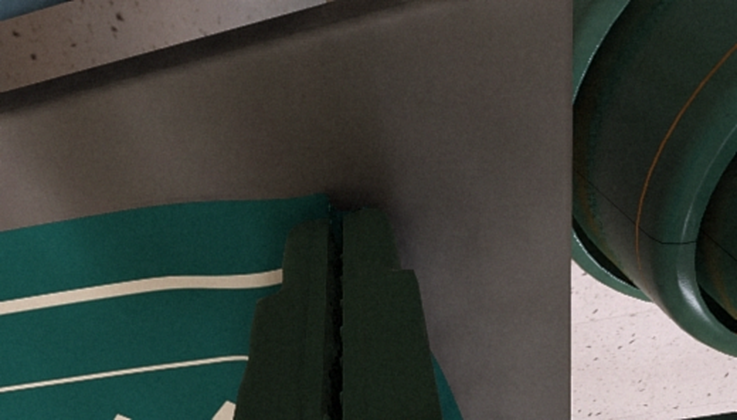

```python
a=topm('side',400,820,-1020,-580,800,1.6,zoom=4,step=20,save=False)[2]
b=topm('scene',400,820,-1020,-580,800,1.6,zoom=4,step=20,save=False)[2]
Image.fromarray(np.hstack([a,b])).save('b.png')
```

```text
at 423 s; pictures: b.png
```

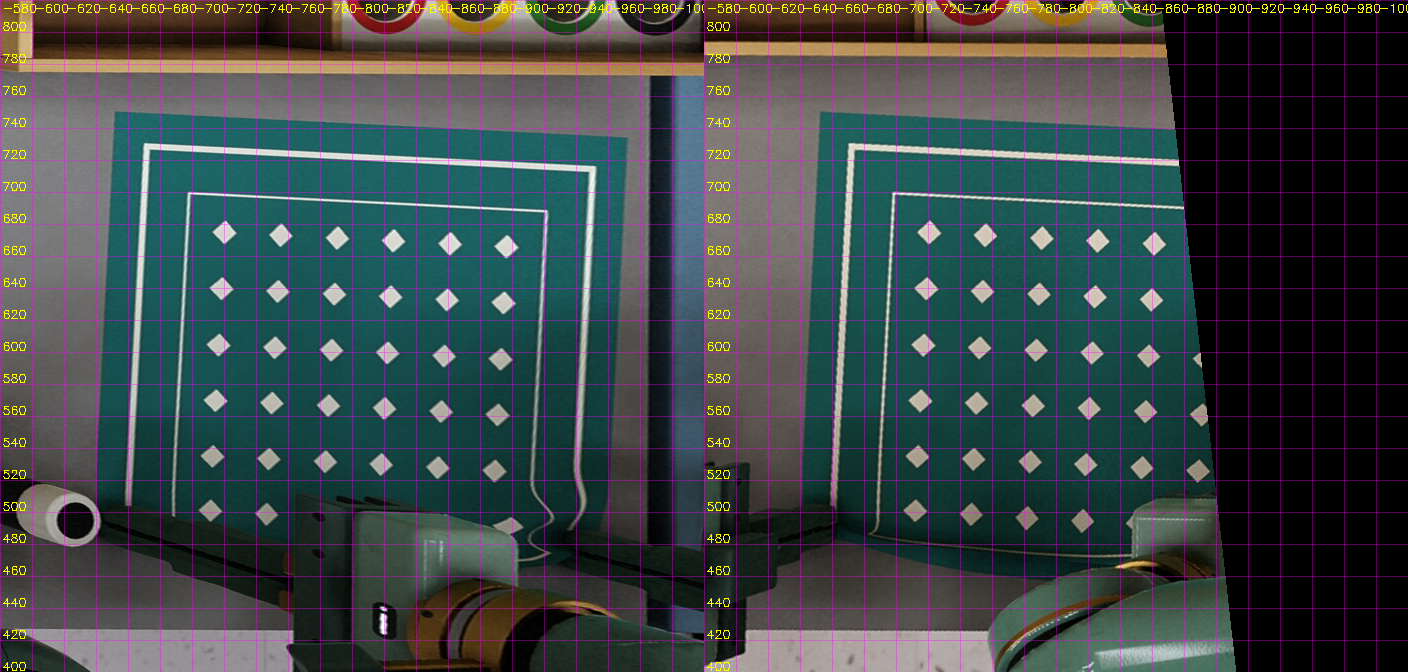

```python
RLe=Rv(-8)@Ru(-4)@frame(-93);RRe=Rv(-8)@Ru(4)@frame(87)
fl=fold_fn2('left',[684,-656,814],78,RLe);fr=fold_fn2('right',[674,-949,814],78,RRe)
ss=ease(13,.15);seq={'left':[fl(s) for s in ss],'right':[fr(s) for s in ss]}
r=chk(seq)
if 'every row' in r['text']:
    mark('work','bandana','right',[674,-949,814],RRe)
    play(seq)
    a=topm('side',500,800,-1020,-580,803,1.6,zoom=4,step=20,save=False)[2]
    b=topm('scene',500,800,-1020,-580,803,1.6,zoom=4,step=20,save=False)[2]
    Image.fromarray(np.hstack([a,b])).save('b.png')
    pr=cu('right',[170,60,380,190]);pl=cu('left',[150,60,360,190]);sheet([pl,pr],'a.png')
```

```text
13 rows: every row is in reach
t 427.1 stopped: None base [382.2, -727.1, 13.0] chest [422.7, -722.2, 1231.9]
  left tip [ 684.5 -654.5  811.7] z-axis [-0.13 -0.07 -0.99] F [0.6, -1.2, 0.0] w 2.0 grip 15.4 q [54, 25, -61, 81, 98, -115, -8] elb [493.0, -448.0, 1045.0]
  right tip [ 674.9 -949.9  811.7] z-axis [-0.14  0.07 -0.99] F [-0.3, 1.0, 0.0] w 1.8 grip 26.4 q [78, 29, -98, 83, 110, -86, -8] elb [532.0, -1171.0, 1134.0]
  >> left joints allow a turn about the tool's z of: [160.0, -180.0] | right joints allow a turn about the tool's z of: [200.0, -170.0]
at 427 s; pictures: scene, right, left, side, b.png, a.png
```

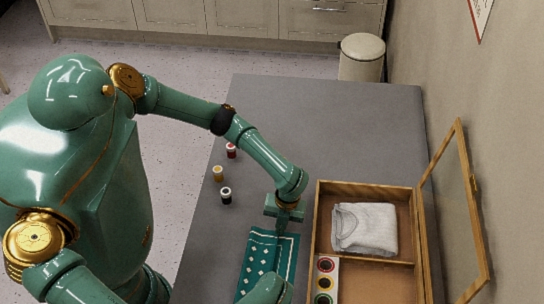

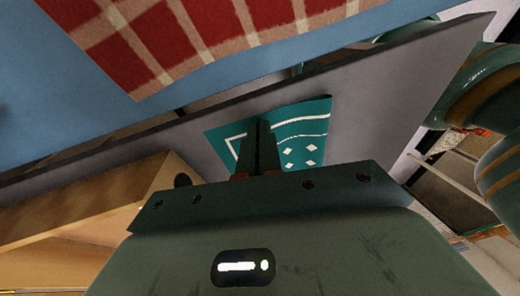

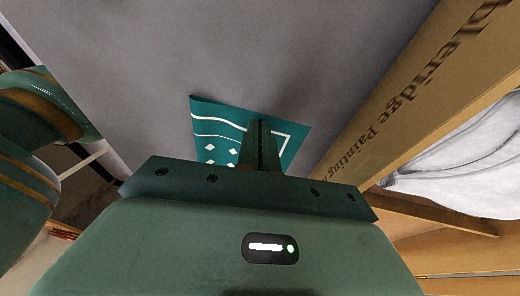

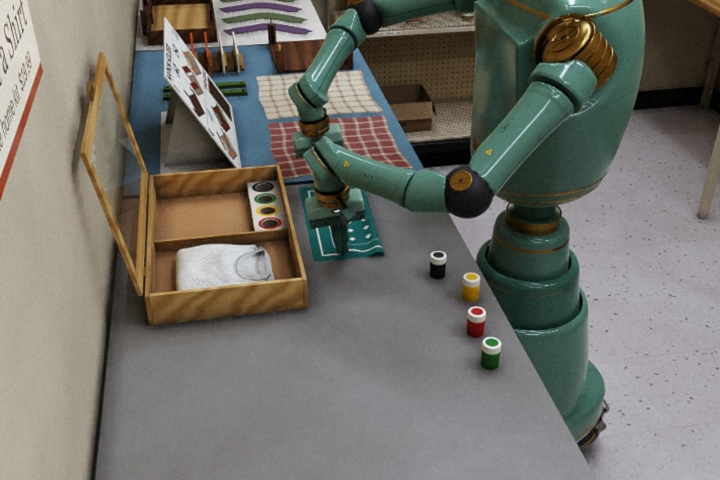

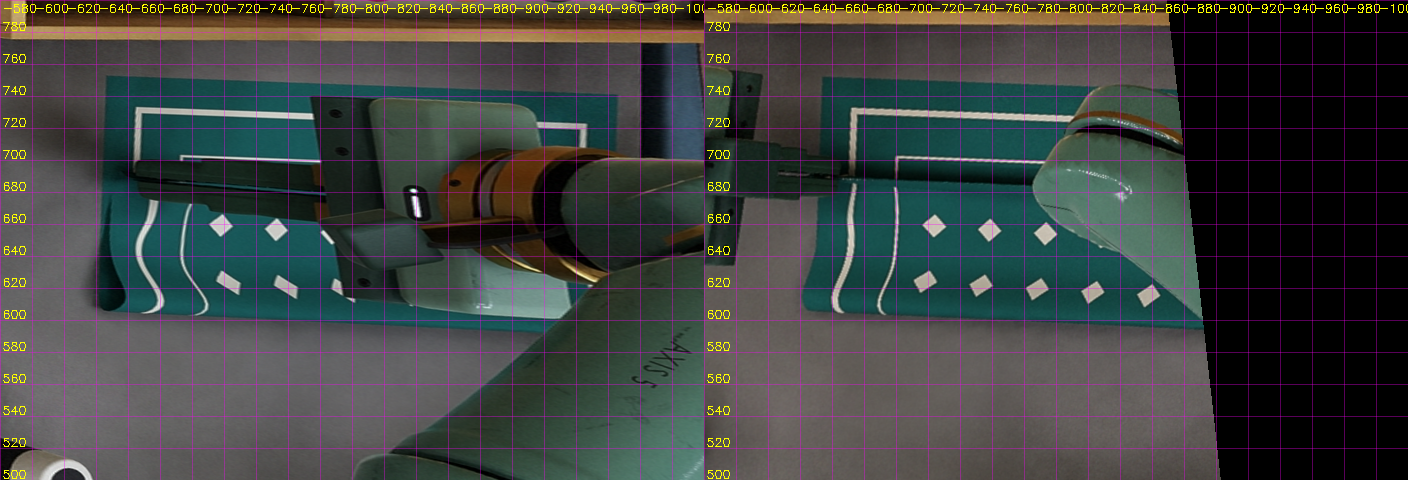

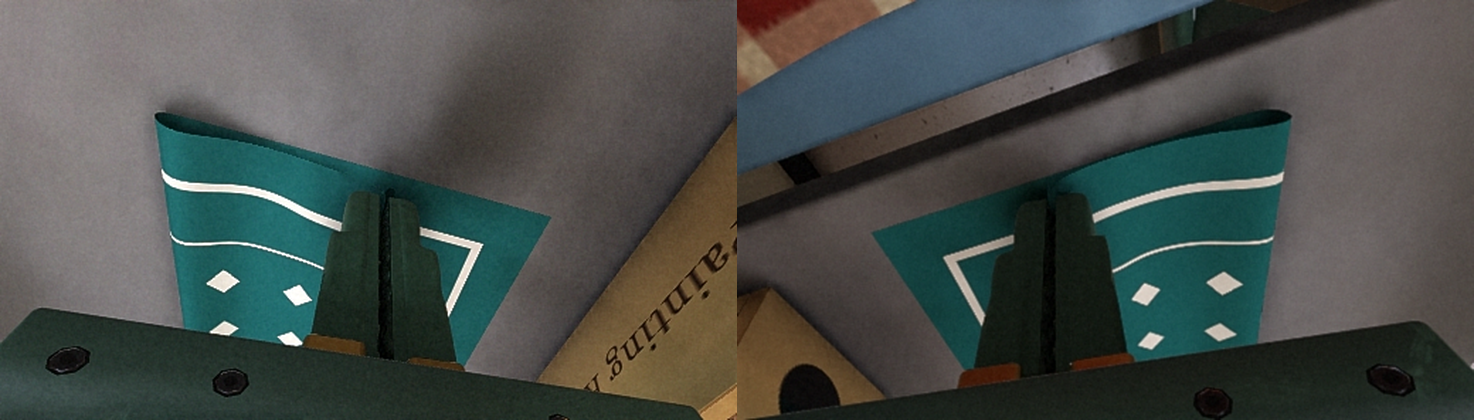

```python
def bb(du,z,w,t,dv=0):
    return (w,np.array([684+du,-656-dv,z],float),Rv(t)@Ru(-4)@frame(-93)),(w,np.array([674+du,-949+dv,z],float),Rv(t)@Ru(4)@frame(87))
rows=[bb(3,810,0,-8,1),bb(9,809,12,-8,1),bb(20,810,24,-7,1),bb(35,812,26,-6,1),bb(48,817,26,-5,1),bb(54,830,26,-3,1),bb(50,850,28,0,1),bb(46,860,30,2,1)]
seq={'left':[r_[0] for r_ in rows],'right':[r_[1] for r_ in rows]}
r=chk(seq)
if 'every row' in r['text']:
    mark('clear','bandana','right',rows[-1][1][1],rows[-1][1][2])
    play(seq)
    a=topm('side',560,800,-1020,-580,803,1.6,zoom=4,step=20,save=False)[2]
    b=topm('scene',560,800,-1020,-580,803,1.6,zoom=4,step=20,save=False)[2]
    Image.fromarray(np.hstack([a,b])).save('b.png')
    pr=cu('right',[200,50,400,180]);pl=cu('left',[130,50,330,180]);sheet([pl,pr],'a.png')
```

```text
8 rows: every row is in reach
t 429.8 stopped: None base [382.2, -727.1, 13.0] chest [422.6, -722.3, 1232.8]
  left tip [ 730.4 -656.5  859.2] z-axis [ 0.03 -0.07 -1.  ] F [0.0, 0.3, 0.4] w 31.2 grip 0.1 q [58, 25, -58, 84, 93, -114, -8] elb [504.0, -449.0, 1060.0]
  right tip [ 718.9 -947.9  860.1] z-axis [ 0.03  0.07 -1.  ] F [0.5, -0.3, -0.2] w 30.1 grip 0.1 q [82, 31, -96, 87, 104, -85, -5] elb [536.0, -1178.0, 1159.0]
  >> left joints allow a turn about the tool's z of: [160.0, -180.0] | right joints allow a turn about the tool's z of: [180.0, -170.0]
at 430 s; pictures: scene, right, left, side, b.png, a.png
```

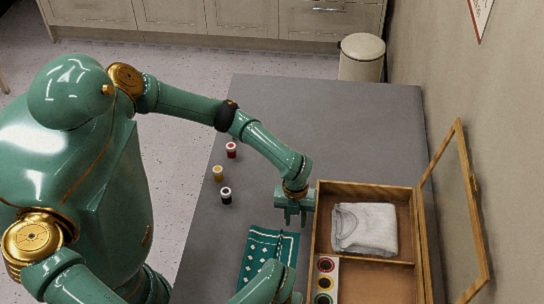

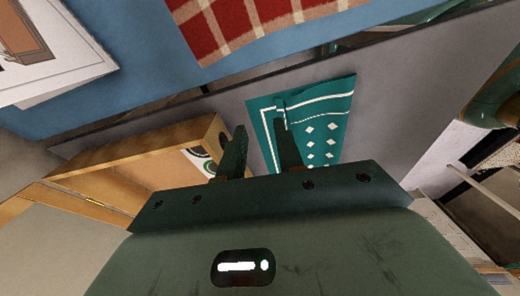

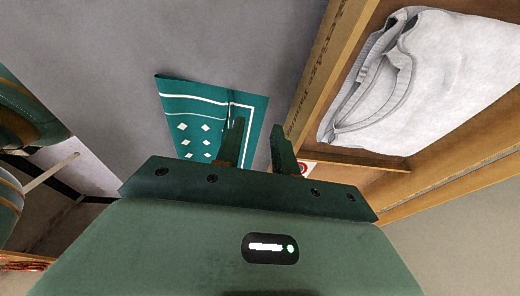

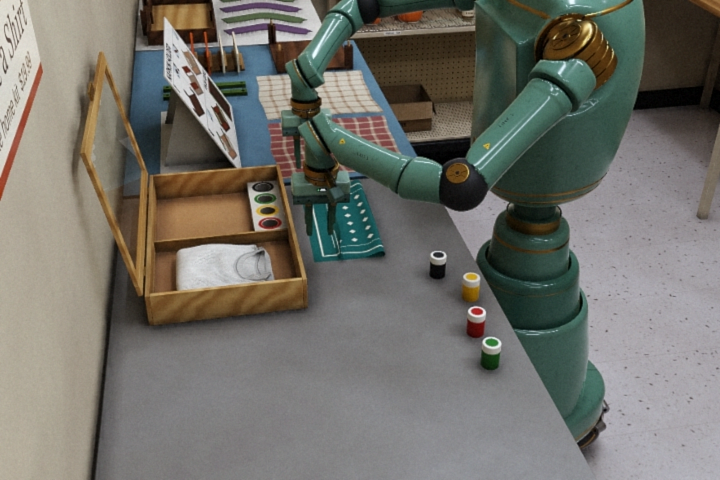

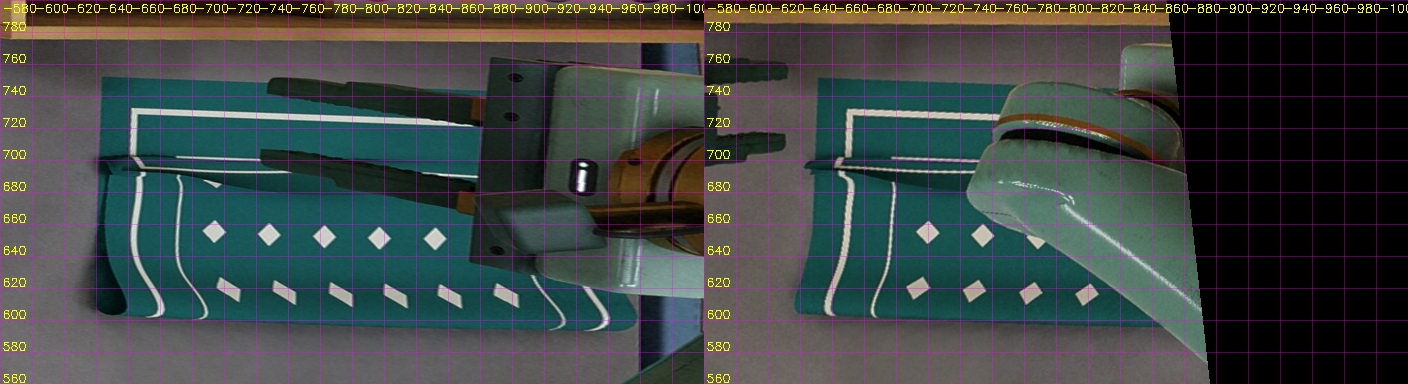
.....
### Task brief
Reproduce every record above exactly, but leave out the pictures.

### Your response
```python
a=topm('side',400,820,-1020,-580,800,1.6,zoom=4,step=20,save=False)[2]
b=topm('scene',400,820,-1020,-580,800,1.6,zoom=4,step=20,save=False)[2]
Image.fromarray(np.hstack([a,b])).save('b.png')
```

```text
at 423 s; pictures: b.png
```


```python
RLe=Rv(-8)@Ru(-4)@frame(-93);RRe=Rv(-8)@Ru(4)@frame(87)
fl=fold_fn2('left',[684,-656,814],78,RLe);fr=fold_fn2('right',[674,-949,814],78,RRe)
ss=ease(13,.15);seq={'left':[fl(s) for s in ss],'right':[fr(s) for s in ss]}
r=chk(seq)
if 'every row' in r['text']:
    mark('work','bandana','right',[674,-949,814],RRe)
    play(seq)
    a=topm('side',500,800,-1020,-580,803,1.6,zoom=4,step=20,save=False)[2]
    b=topm('scene',500,800,-1020,-580,803,1.6,zoom=4,step=20,save=False)[2]
    Image.fromarray(np.hstack([a,b])).save('b.png')
    pr=cu('right',[170,60,380,190]);pl=cu('left',[150,60,360,190]);sheet([pl,pr],'a.png')
```

```text
13 rows: every row is in reach
t 427.1 stopped: None base [382.2, -727.1, 13.0] chest [422.7, -722.2, 1231.9]
  left tip [ 684.5 -654.5  811.7] z-axis [-0.13 -0.07 -0.99] F [0.6, -1.2, 0.0] w 2.0 grip 15.4 q [54, 25, -61, 81, 98, -115, -8] elb [493.0, -448.0, 1045.0]
  right tip [ 674.9 -949.9  811.7] z-axis [-0.14  0.07 -0.99] F [-0.3, 1.0, 0.0] w 1.8 grip 26.4 q [78, 29, -98, 83, 110, -86, -8] elb [532.0, -1171.0, 1134.0]
  >> left joints allow a turn about the tool's z of: [160.0, -180.0] | right joints allow a turn about the tool's z of: [200.0, -170.0]
at 427 s; pictures: scene, right, left, side, b.png, a.png
```







```python
def bb(du,z,w,t,dv=0):
    return (w,np.array([684+du,-656-dv,z],float),Rv(t)@Ru(-4)@frame(-93)),(w,np.array([674+du,-949+dv,z],float),Rv(t)@Ru(4)@frame(87))
rows=[bb(3,810,0,-8,1),bb(9,809,12,-8,1),bb(20,810,24,-7,1),bb(35,812,26,-6,1),bb(48,817,26,-5,1),bb(54,830,26,-3,1),bb(50,850,28,0,1),bb(46,860,30,2,1)]
seq={'left':[r_[0] for r_ in rows],'right':[r_[1] for r_ in rows]}
r=chk(seq)
if 'every row' in r['text']:
    mark('clear','bandana','right',rows[-1][1][1],rows[-1][1][2])
    play(seq)
    a=topm('side',560,800,-1020,-580,803,1.6,zoom=4,step=20,save=False)[2]
    b=topm('scene',560,800,-1020,-580,803,1.6,zoom=4,step=20,save=False)[2]
    Image.fromarray(np.hstack([a,b])).save('b.png')
    pr=cu('right',[200,50,400,180]);pl=cu('left',[130,50,330,180]);sheet([pl,pr],'a.png')
```

```text
8 rows: every row is in reach
t 429.8 stopped: None base [382.2, -727.1, 13.0] chest [422.6, -722.3, 1232.8]
  left tip [ 730.4 -656.5  859.2] z-axis [ 0.03 -0.07 -1.  ] F [0.0, 0.3, 0.4] w 31.2 grip 0.1 q [58, 25, -58, 84, 93, -114, -8] elb [504.0, -449.0, 1060.0]
  right tip [ 718.9 -947.9  860.1] z-axis [ 0.03  0.07 -1.  ] F [0.5, -0.3, -0.2] w 30.1 grip 0.1 q [82, 31, -96, 87, 104, -85, -5] elb [536.0, -1178.0, 1159.0]
  >> left joints allow a turn about the tool's z of: [160.0, -180.0] | right joints allow a turn about the tool's z of: [180.0, -170.0]
at 430 s; pictures: scene, right, left, side, b.png, a.png
```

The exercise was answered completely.